Capital protector against falling Fiat values

If a country's national currency (Fiat currency) depreciates, the value of that asset is preserved by converting it to a cryptocurrency. As a result, given the sharp fluctuations in the price of cryptocurrencies, the best option to maintain stability is to buy stable coins.

International remittances and financial transfers

Stablecoins can be used to pay remittances and overseas finances, greatly reducing unnecessary conversions and commissions. Many international startups and trading companies can benefit from this feature, and even millions of migrant workers who are working outside of their own country can transfer money to their families this way.

Ease of peer-to-peer payments and smart contracts

In the future, using smart contracts, today's traditional services such as banking, insurance, lending, renting and payroll can be performed automatically and without intermediaries. In the meantime, stablecoins are the best option for this.


In addition to all the above, stablecoins can be used in investment matters.


Stablecoins Limitations

For all the benefits we have listed for stablecoins, there are some limitations to using them that we will explain.

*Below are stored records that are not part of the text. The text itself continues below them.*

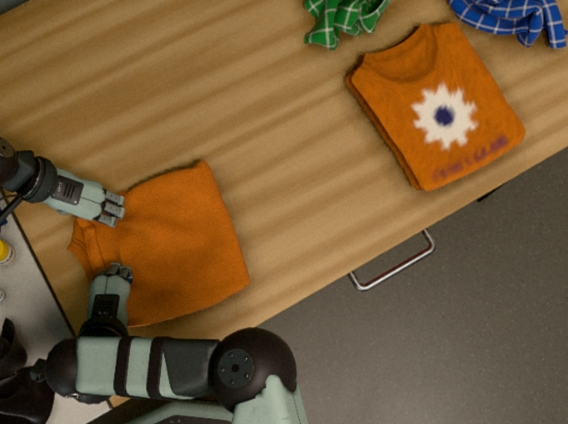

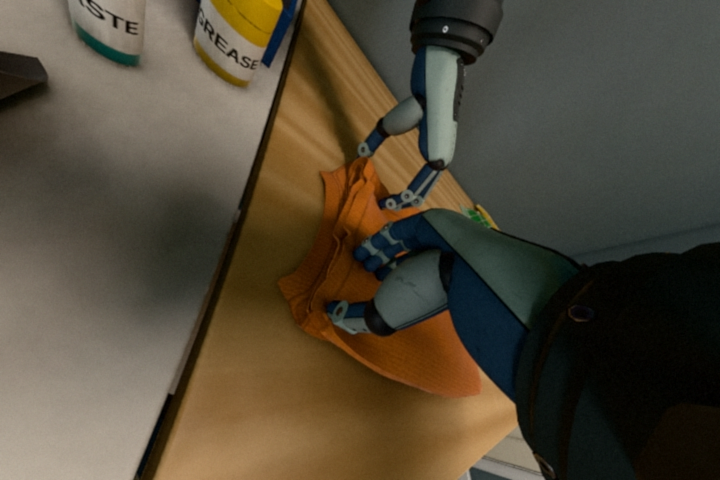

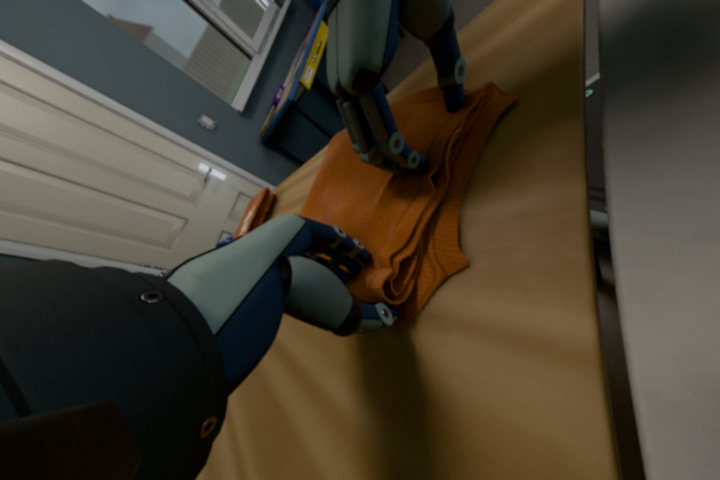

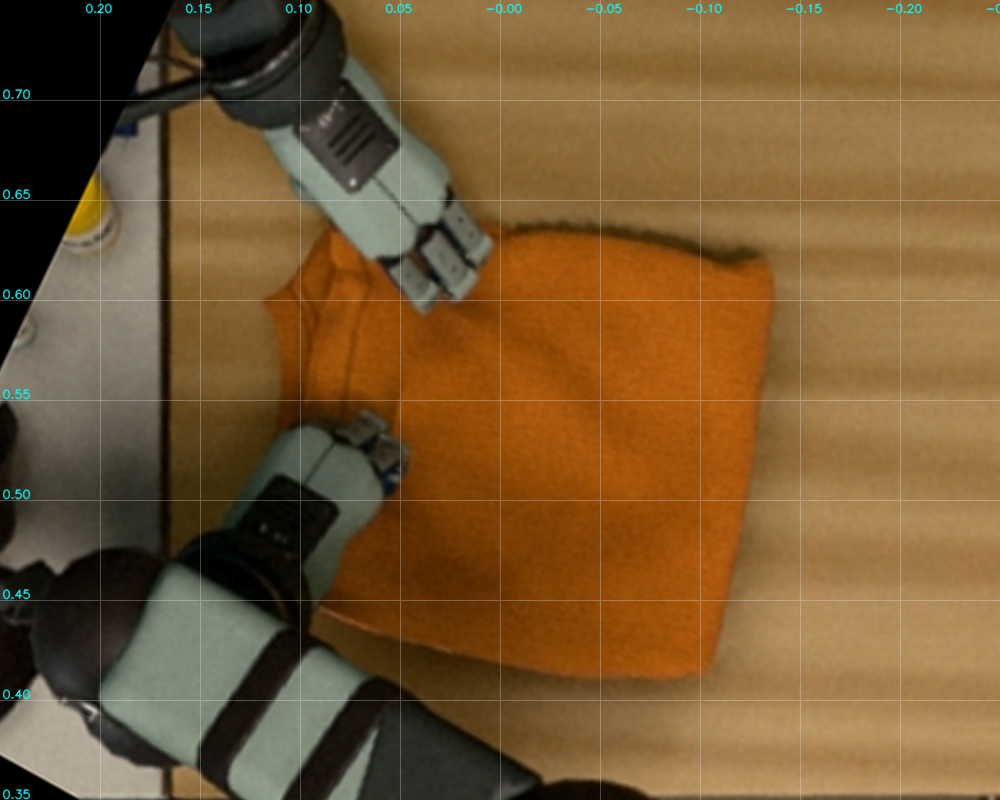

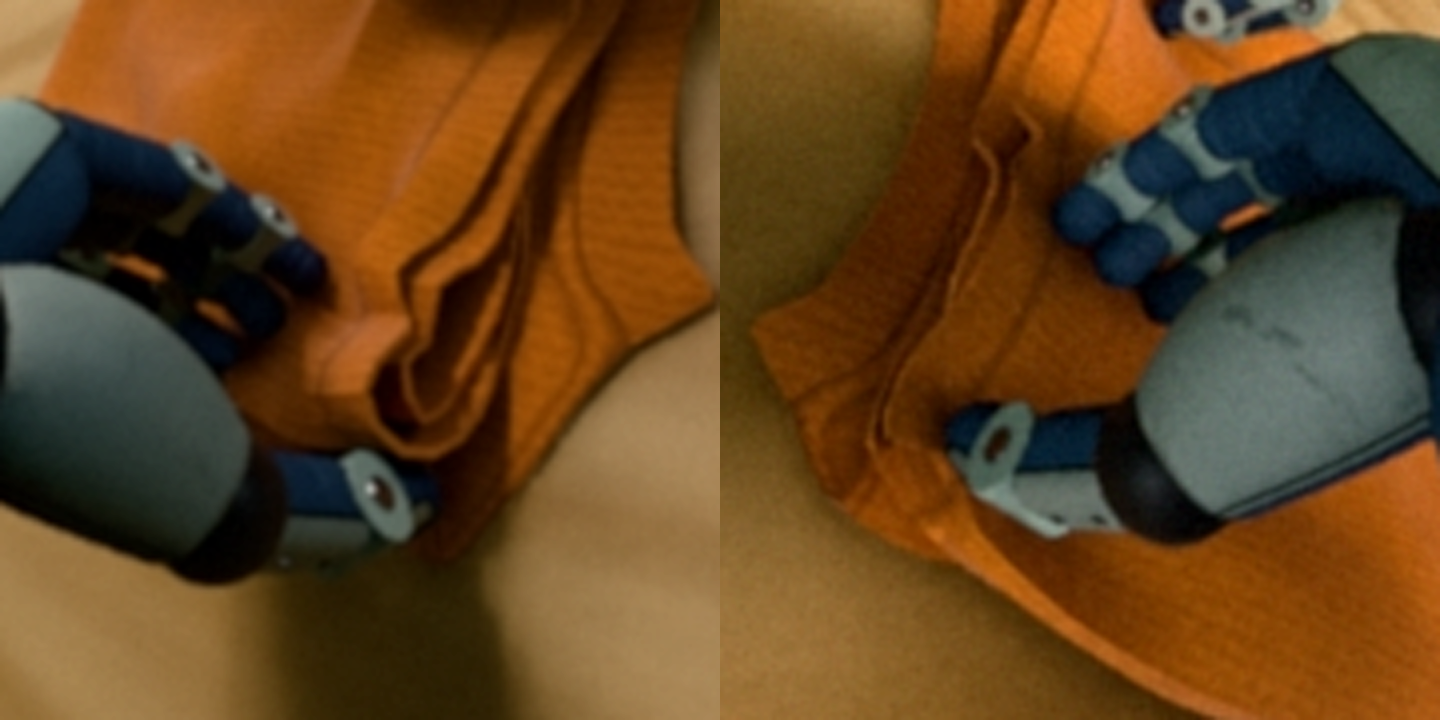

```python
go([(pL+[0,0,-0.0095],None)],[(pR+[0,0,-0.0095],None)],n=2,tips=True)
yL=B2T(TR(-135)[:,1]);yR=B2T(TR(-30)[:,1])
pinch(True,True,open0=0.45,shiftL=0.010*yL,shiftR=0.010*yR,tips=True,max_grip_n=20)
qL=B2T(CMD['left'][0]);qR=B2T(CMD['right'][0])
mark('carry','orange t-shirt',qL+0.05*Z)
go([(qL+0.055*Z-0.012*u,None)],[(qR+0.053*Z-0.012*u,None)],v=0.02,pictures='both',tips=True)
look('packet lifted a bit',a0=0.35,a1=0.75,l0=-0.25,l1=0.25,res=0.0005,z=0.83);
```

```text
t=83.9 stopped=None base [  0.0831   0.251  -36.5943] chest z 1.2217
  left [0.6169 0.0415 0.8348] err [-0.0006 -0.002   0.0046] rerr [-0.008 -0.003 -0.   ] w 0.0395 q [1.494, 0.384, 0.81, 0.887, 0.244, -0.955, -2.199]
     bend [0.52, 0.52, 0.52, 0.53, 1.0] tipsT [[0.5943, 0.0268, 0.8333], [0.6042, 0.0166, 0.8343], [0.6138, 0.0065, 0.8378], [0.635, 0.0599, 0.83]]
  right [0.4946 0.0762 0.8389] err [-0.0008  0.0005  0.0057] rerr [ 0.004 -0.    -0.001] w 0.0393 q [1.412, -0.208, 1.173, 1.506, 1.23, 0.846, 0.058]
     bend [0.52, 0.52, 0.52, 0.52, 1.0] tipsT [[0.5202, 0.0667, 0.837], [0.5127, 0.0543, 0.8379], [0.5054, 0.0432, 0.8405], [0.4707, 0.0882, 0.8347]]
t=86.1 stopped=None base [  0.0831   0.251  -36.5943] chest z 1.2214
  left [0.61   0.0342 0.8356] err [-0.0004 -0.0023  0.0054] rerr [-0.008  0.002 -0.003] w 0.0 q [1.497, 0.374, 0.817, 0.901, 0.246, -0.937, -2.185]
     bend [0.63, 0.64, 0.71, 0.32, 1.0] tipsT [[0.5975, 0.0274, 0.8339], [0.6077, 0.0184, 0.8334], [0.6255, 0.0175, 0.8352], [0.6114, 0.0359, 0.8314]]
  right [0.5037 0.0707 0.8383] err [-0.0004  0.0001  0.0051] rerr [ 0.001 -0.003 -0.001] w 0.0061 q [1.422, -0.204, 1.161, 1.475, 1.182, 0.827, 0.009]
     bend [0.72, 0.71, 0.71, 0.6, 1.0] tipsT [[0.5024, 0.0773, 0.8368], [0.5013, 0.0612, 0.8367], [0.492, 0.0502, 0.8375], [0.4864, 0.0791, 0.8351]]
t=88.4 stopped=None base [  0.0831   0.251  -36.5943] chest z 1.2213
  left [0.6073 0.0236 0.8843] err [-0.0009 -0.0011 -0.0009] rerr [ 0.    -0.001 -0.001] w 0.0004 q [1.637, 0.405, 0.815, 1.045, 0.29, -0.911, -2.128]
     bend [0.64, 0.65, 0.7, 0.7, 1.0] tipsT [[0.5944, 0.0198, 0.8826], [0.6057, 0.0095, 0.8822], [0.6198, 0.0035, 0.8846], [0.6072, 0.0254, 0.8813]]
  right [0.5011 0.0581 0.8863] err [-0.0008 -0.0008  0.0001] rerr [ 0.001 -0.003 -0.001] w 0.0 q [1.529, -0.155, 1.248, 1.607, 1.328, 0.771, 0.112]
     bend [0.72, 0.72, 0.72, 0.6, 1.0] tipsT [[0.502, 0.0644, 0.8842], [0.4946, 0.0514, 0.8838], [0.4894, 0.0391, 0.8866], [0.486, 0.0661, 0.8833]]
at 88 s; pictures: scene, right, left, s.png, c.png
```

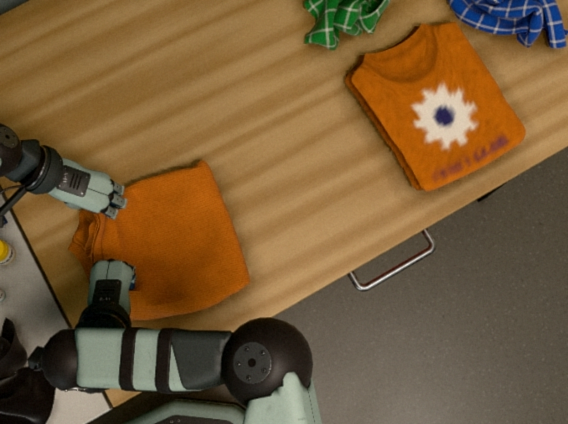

Establishment of Stablecoin Financial Institution

It is one of the most important limitations. Even the best and most stablecoins must be valued sufficiently by their intermediary financial institution.

Terms and Conditions

The obvious limitations of stablecoins are the rules and regulations. Countries make rules for their physical currency. These rules affect the stablecoin that supports the currency. 

Stablecoins can be legally controversial based on how they are used and the people who use stablecoins. Bankers and lawmakers suggest using this group of currencies, but some of them have problems competing with fiat money, which worries financial managers and banks. A good example of this is the Facebook stable coin project (formerly Libra and now Dim), which has faced many obstacles, even with billions of users.

Low liquidity

   Another limitation of stable coins is the low level of liquidity. In some cases, even if a liquidity problem occurs, the user of StableCoin has to go to the issuer country to follow it up, and it will incur a lot of costs and time.

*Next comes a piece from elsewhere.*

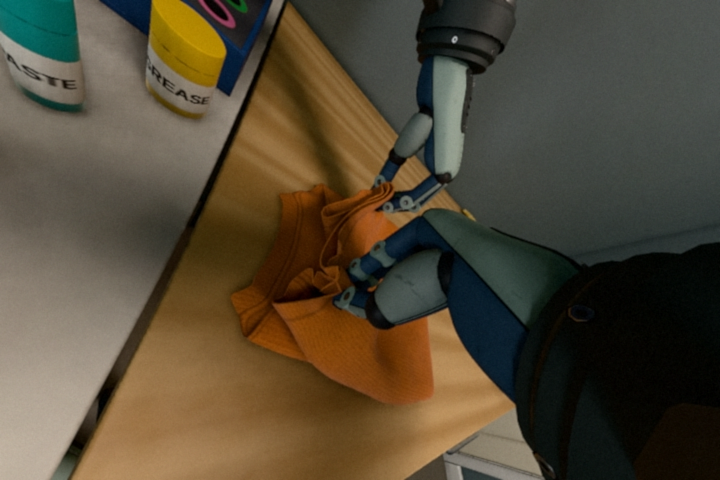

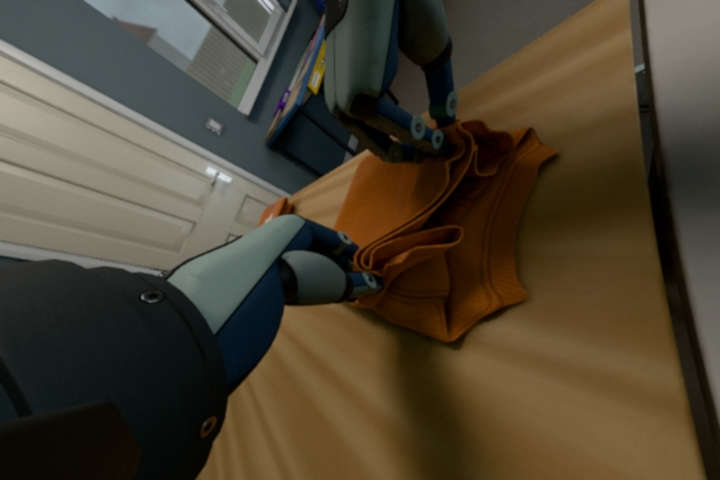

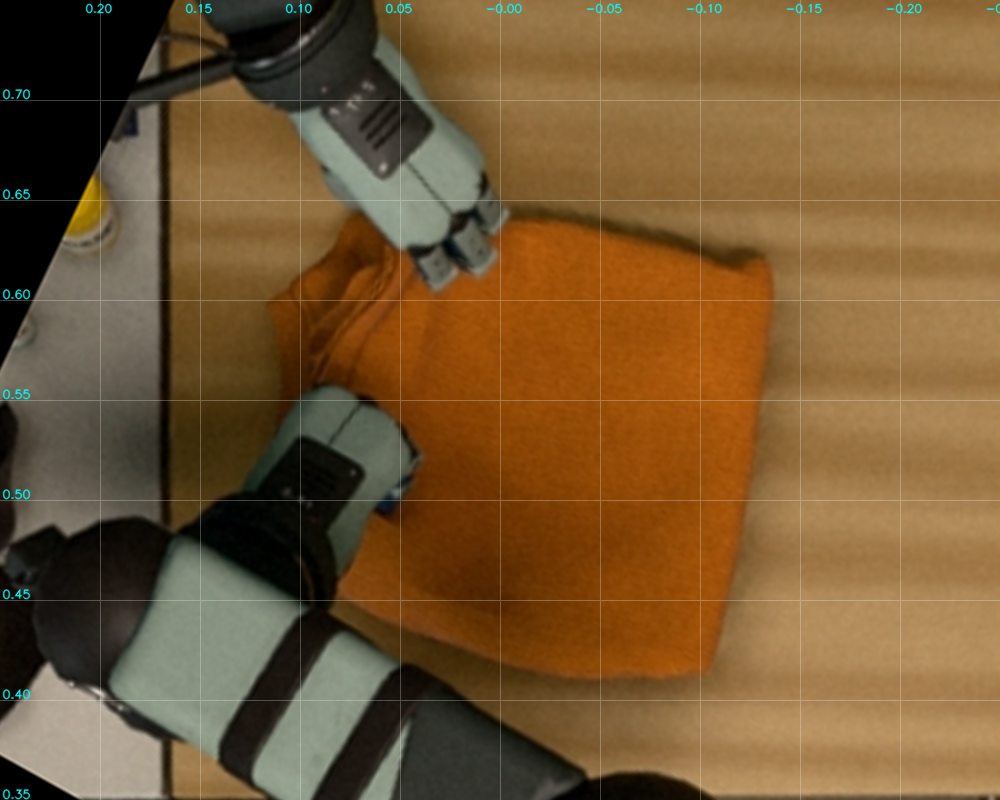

Price volatility and the possibility of falling prices

   Although these currencies are stable, they are cryptocurrencies and their value may change. Changes in the price of stable coins are usually very minor and occur due to changes in supply and demand in the market.

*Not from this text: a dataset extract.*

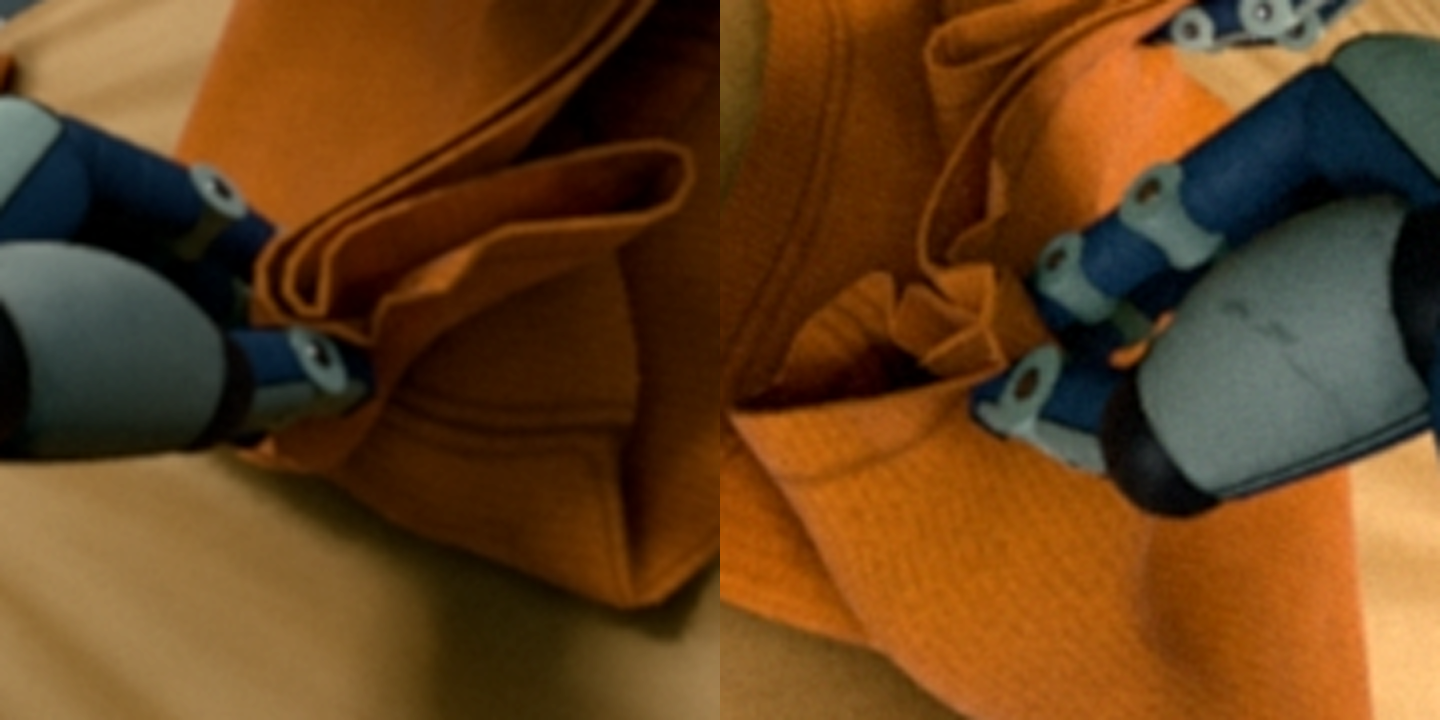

Fiat currencies-backed stablecoins and assets are far from the expected values in decentralized technology. This group is controlled and supplied by a specific institution that has a centralized nature and all the value of stable coins depends on our trust in these institutions. The audit and trust process is also performed by a third party company, which in turn contradicts the nature of decentralization and elimination of intermediaries.

Unforeseen events

Stablecoins are designed for normal market conditions and may fall sharply in the event of an unexpected event. This problem arose for the stablecoin (FEI). This coin, which was supposed to keep its price close to one dollar fixed without dollars (like Tether) and cryptocurrency (like Dai)support and only through the currency pool of FEI / Eth, initially dropped to half a dollar!

top stablecoins

The most popular stablecoins of the market

Stable coins are very diverse and their number and degree of popularity are changing day by day. Here are some examples of the most famous ones.

  • Tether (USDT) backed by US Dollars
  • USC (USDC) backed by the US dollar
  • Facebook's Libra cryptocurrency backed by Fiat currencies
  • US Dollar (TUSD) backed by the US dollar
  • UST
  • Gold-backed Dai
  • US Dollar-backed Packs (USDP) issued by the New York State Financial Services Authority
  • MakerDAO with Ethereum cryptocurrency Support
  • BUSD


In the above article, we tried to introduce you to the concept of stablecoin, to examine the disadvantages and advantages and their types to some extent. Stablecoins are growing and changing rapidly, and with the development of the cryptocurrency world, their types and functions will take another form and will become a fierce competitor of Fiat currencies.